What happened

Shares of Terns Pharmaceuticals (TERN 2.32%) were up 30.7% for the week Thursday afternoon after being up as much as 37.2% for the week, according to data provided by S&P Global Market Intelligence. The healthcare stock closed at $8.92 last week and rose to as high as $12.42 on Wednesday, its 52-week high.

So what

The clinical-stage biopharmaceutical company released its fourth-quarter and full-year earnings on Monday. The company doesn't have any marketed products yet and has no revenue, but it has strengthened its cash position to $283.1 million, enough, it says, to fund operations into 2026.

The company focuses on therapies to treat various oncology targets, obesity, and non-alcoholic steatohepatitis (NASH), an inflammatory disease of the liver that is the second-leading cause of liver transplantation. The company's lead NASH therapy is TERN-501 and the company said in its earnings release that it expects data from its phase 2a trial to treat NASH midway through this year. The company also has TERN-601 and its TERN-801 series, both obesity drugs in the preclinical stage, as well as TERN-701, which is in a phase 1 trial to treat chronic myeloid leukemia.

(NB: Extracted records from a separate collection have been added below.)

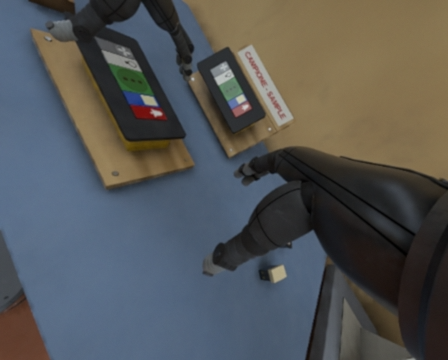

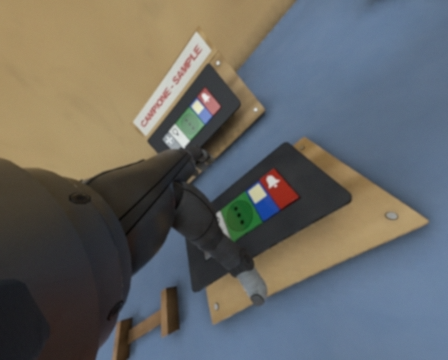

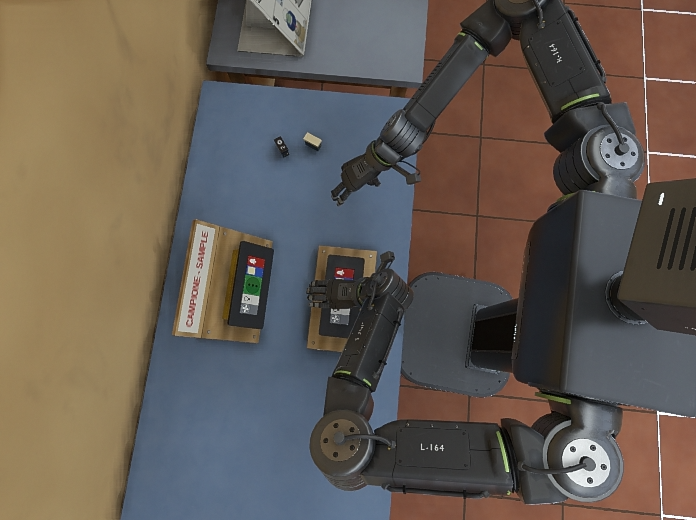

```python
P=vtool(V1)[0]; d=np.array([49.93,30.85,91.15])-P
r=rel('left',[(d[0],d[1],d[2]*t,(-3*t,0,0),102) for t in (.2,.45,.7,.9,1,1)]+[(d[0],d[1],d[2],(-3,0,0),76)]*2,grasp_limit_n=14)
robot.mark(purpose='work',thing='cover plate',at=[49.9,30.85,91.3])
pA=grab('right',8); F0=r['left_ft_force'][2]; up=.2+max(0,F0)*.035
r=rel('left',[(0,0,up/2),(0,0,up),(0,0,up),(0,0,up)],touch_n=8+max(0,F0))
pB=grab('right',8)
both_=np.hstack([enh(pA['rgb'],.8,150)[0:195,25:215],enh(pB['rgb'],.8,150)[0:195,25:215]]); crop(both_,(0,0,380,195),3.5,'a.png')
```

Terns also announced on Monday it was hiring Emil Kuriakose as a new chief medical officer (CMO) in charge of its oncology programs, effective May 1. Kuriakose, most recently the CMO at Calithera Biosciences, has also worked in developing oncology therapies at Novartis.

Now what

The news that TERN-501 expects a midyear top-line readout on its phase 2a trial is significant because there is no approved drug yet to treat NASH and according to data by Precision Reports, the NASH market size is expected to have a compound annual growth rate of 48.4% between 2022 and 2029, becoming a $47.61 billion market by that time. According to the NASH Education Program, the disease is expected to become the leading cause of liver transplantation by 2025.